In the 1930s field experience and work as director of the Folklore Archives of the Finnish Literature Society made Haavio an expert on various folklore genres, both prose narrative and oral poetry as well as folk beliefs. The genre of Karelian saints legends was introduced as a result of his fieldwork with Nastja Rantsi, a narrator and singer of saints' legends in Onega. Haavio's archive-oriented research produced numerous titles, including Suomalaisen muinaisrunouden maailma (The world of Finnish old poetry, 1935); Suomalaiset kodinhaltiat (Finnish guardian spirits, 1942), a geographical and psychological study of Finnish folk belief; and Viimeiset runonlaulajat (The last rune singers, 1943).

Haavio's rich scholarly output deserves a more thorough presentation than this brief article can undertake. Unfortunately the bulk of his work remains untranslated, despite its many valuable insights into the study of comparative religions. The few samples translated include Väinämöinen, Eternal Sage (FFC 144, 1952), a study on the roles of the main hero of the Kalevala (the Finnish national epic) as Orpheus, creator god, and shaman and the oral tradition behind them; Essais folkloriques (Studia Fennica 8, 1959), a comparison of Finnish sacred vocabulary with Homer, the Edda, and other mythological traditions; Heilige Haine in Ingermanland (FFC 189, 1963), which compares regional phenomenology of religion on Ingrian sacred groves to Greek temenos and Egyptian Osiris.

Haavio's contributions to the disciplines of comparative religion, mythology, and phenomenology of religion in particular could be better appreciated if more of his research were translated. His ability to analyze and write is comparable to that of the well-known religious historian Mircea Eliade. What unites these two scholars is their shared ability to build an intuitive bridge from a single mythical symbol or sacred space to universal spheres of meaning and comprehension.

In his fieldwork Haavio was a master of qualitative methods. He rejected the quantification typical of Krohn and the Finnish Folklore School as well as the sociological approach that emerged after Word War II. His emphasis on field observations as purely individual experiences that could not be replicated by any other observer stem from his training in Finnish ethnography but are also related to his perspective as a mainstream scholar and poet.

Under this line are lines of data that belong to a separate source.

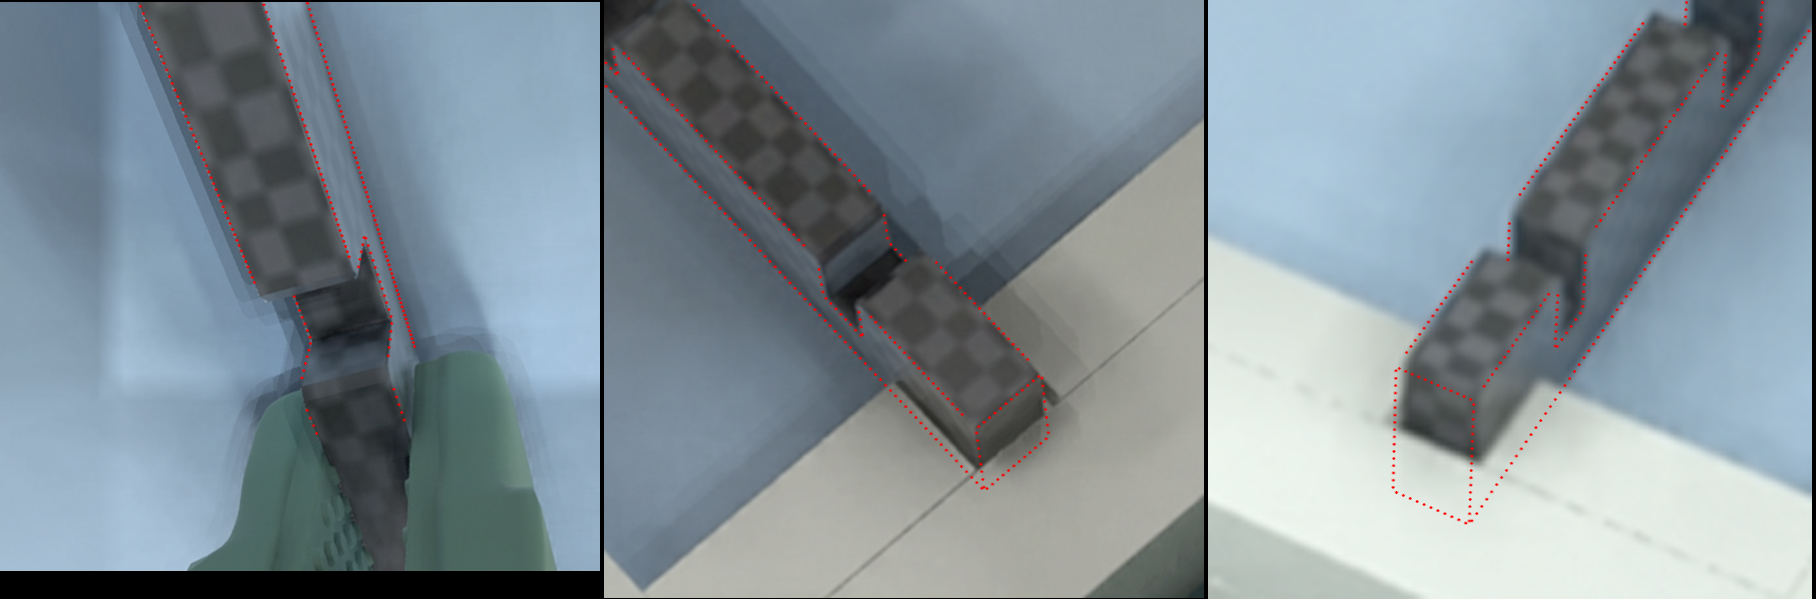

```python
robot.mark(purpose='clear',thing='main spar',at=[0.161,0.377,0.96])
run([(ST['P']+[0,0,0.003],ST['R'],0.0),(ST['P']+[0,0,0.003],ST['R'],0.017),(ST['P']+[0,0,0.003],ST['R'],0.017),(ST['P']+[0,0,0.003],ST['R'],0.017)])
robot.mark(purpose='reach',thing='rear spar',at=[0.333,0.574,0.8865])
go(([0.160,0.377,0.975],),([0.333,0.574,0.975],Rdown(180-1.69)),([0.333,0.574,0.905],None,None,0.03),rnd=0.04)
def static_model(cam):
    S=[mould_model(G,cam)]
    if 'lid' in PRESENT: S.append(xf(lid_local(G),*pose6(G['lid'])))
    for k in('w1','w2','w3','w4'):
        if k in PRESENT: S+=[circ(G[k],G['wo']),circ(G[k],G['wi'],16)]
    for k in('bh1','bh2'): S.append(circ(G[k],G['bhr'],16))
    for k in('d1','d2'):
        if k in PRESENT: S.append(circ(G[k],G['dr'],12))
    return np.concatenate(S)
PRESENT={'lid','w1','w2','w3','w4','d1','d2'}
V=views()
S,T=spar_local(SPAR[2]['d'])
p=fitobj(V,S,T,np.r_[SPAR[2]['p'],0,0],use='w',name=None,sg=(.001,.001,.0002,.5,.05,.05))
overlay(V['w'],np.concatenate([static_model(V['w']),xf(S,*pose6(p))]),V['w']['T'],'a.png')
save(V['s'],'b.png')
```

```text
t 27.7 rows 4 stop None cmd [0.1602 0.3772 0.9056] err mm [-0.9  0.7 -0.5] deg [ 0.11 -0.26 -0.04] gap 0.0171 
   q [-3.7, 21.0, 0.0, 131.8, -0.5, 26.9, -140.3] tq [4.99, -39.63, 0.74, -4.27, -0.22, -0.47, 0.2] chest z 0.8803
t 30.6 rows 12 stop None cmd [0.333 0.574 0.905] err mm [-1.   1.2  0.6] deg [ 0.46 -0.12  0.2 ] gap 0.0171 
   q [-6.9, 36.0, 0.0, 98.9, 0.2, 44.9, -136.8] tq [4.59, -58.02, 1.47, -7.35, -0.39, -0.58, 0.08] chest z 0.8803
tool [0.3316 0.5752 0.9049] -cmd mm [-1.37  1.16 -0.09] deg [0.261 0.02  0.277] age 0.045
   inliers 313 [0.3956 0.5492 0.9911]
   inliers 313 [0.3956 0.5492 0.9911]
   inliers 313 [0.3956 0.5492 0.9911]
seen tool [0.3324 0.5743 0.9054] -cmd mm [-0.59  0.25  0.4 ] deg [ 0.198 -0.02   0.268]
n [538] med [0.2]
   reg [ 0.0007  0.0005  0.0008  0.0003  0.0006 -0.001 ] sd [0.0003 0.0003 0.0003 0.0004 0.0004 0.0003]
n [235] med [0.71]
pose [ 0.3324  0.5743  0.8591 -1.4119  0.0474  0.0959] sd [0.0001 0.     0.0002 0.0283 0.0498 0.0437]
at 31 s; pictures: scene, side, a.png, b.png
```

Haavio's first memoir Nuoruusvuodet (Years of youth) is a chronicle of the years 1906 to 1924, but it was not published until 1972. After his death in 1973, his notes and correspondence were compiled by his wife, Aale Tynni, an Ingrian-born poet, and his daughter Katariina Eskola completed their publication through 2003 as a series of books of his correspondence with Autius lehtipuissa, a unique narrative history of Finland, filtered through the life and times of a multitalented man.

See Also

Finno-Ugric Religions.

Bibliography

Haavio, Martti. Über orientalische Legenden und Mythen un Grenz-Karelien und Aunus. Studia Fennica 2. Helsinki, 1936.

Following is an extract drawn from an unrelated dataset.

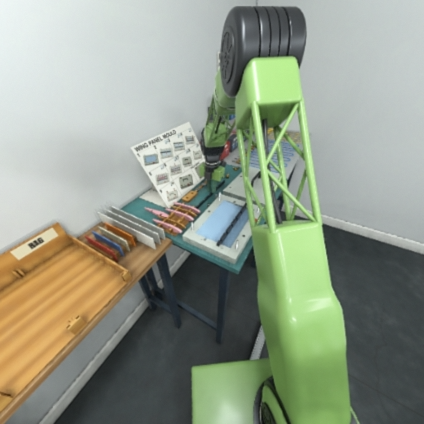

Haavio, Martti. Die Vögel des Schöpfers und andere kerelische Legenden. Aus dem Finnischen übertragen von Barbara Frankfurth. Berlin, 1967.

Haavio, Martti. Der Oberste Gott der skandinavischen Lappen. Temenos 5. Turku, Finland, 1969.

Haavio, Martti. Mitologia finska. Warsaw, 1979.

Honko, Lauri. Martti Haavio 18991973. Temenos 9. Helsinki, 1973.

Pentikäinen, Juha. "Auf der Suche nach universellen Strukturen: Eine erneute Untersuchung von Eliades 'ewiger Wiedeerkehr' anhand finnischer Volksquellen." In Die Sehnsucht nach der Ursprung zu Mircea Eliade, edited by Hans Peter Duer. Frankfurt am Main, 1983.